Você pode liberar habilidades que ativam um radar na tela indicando a proximidade desses itens, o que facilita um pouco a vida, mas não remove por completo aquela sensação de “por que diabos estou fazendo isso mesmo?” quando você está circulando pela décima vez por uma fortaleza vazia, em busca de uma caixa ou tablet. A resposta, claro, é “porque você não quer engolir o orgulho e deixar aquela área sem o símbolo de ‘check’ no mapa.
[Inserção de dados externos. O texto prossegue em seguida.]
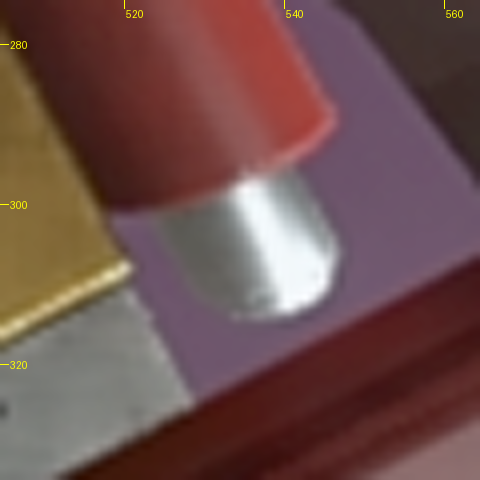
Rage 2 é o inferno para complecionistas.
Adolescência perdida
Entre os muitos esquisitões com quem você interage em Rage 2, tem um que se destaca e na minha opinião, resume muito do verdadeiro tema do jogo: o bufão Klegg Clayton, uma espécie de John Cena mais velho, barrigudo e decadente.
Campeão dos eletrizantes circuitos de corrida e das arenas da Mutant Bash TV, Clayton vive das glórias do passado, se vangloria dos feitos de quando era o campeão, se veste como um garotão dos anos 1990 e age como se tivesse 15 ou 16 anos de idade – e não os mais de 40 que estão estampados em sua cara.
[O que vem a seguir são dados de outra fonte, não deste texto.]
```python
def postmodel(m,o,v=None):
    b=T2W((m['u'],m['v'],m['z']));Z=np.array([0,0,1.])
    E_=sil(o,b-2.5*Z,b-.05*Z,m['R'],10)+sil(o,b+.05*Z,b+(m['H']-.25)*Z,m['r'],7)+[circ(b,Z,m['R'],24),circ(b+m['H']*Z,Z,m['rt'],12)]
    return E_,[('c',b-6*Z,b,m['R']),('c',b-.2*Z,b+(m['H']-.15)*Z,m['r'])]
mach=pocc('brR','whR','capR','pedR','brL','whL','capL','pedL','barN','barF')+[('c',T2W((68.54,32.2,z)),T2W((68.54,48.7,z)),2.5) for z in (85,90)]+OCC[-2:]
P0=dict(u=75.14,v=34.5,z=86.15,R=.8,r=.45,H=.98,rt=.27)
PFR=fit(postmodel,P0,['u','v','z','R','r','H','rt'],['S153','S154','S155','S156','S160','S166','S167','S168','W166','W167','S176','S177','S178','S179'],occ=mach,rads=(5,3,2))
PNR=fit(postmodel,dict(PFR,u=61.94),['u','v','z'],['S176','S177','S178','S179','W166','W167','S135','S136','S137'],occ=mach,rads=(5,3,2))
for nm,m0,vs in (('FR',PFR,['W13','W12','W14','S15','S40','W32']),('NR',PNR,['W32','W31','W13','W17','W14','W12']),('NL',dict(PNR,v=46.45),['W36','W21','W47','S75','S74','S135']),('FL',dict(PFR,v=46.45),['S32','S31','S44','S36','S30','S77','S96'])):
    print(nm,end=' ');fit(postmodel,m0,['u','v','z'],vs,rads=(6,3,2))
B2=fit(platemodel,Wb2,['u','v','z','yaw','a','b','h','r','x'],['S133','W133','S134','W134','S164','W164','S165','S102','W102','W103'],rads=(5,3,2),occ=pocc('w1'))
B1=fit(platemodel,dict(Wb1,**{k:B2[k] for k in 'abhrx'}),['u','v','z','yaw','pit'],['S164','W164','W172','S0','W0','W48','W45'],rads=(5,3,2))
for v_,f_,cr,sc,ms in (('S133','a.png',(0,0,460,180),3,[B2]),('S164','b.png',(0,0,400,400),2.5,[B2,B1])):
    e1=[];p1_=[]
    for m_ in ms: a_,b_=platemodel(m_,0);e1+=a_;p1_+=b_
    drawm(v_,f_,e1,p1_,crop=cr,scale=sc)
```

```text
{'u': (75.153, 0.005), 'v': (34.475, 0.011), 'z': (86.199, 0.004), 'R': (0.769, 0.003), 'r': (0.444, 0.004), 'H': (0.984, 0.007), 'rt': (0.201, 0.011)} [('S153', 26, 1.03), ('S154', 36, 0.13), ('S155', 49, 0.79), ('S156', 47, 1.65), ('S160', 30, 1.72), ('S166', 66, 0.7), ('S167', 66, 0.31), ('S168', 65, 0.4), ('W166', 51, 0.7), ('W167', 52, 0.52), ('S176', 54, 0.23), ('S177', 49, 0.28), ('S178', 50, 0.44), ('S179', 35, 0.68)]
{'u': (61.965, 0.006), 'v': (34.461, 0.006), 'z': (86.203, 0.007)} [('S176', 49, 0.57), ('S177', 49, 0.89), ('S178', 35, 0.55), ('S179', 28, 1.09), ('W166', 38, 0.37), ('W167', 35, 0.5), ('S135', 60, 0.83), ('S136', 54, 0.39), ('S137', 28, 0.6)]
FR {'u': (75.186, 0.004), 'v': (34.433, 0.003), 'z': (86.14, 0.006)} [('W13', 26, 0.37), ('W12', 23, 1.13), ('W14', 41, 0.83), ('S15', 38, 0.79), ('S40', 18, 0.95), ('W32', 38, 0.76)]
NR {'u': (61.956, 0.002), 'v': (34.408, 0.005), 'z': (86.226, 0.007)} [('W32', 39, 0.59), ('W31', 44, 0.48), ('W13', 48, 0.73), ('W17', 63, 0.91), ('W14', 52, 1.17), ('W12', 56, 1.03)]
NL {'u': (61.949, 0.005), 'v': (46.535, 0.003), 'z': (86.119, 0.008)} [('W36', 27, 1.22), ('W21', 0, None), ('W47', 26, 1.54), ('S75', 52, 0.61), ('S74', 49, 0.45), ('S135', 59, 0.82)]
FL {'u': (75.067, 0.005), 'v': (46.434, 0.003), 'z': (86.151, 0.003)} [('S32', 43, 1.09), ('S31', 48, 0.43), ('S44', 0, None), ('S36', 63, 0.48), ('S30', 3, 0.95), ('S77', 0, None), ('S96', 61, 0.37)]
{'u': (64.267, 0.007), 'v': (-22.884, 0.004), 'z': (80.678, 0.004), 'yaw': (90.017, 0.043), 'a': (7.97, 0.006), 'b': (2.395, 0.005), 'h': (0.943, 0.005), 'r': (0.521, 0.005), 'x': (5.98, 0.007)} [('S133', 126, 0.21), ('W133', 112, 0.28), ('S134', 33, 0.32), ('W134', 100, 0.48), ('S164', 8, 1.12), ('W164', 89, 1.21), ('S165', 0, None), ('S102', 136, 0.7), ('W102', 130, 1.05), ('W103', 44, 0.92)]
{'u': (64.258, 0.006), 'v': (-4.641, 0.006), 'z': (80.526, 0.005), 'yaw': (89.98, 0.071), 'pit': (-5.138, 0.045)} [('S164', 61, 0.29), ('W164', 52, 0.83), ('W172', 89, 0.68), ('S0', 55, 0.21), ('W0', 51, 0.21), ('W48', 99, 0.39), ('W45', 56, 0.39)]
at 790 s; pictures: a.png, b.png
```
Assim como Clayton, Rage 2 se agarra a uma adolescência que já passou, no caso, a da própria iD Software, que marcou época no começo dos anos 1990 com Wolfenstein 3D, Doom e Quake, em uma das sagas mais rock’n’roll da história dos games, antes de passar boa parte dos anos seguintes meio jogada de lado, até voltar com tudo em 2015 com o sanguinário “novo” Doom.
Rage 2 tenta ser punk e abusado, piadista de um jeito meio forçado, como só um tiozão de meia idade querendo ser jovem e radical consegue ser. Quer ser hardcore, mas já passou da idade para isso – ou será que ser hardcore hoje é datado e esquisito? Vou deixar essa pergunta para os filósofos.
Mas diferente de Clayton, Rage 2 sabe disso e não tenta negar sua pretensão, apenas aceitar que é um game divertido para quem quer relaxar e dar uns tiros, explodir soldados em armaduras cibernéticas e mutantes gigantes, acelerar por pistas de corrida ao som de bandas punk bubblegum e embarcar numa viagem bem rápida através do terreno baldio de uma adolescência que já passou a muito tempo, mas com aquela certeza de que não precisa provar que está certo, nem pedir desculpas por ser apenas isso.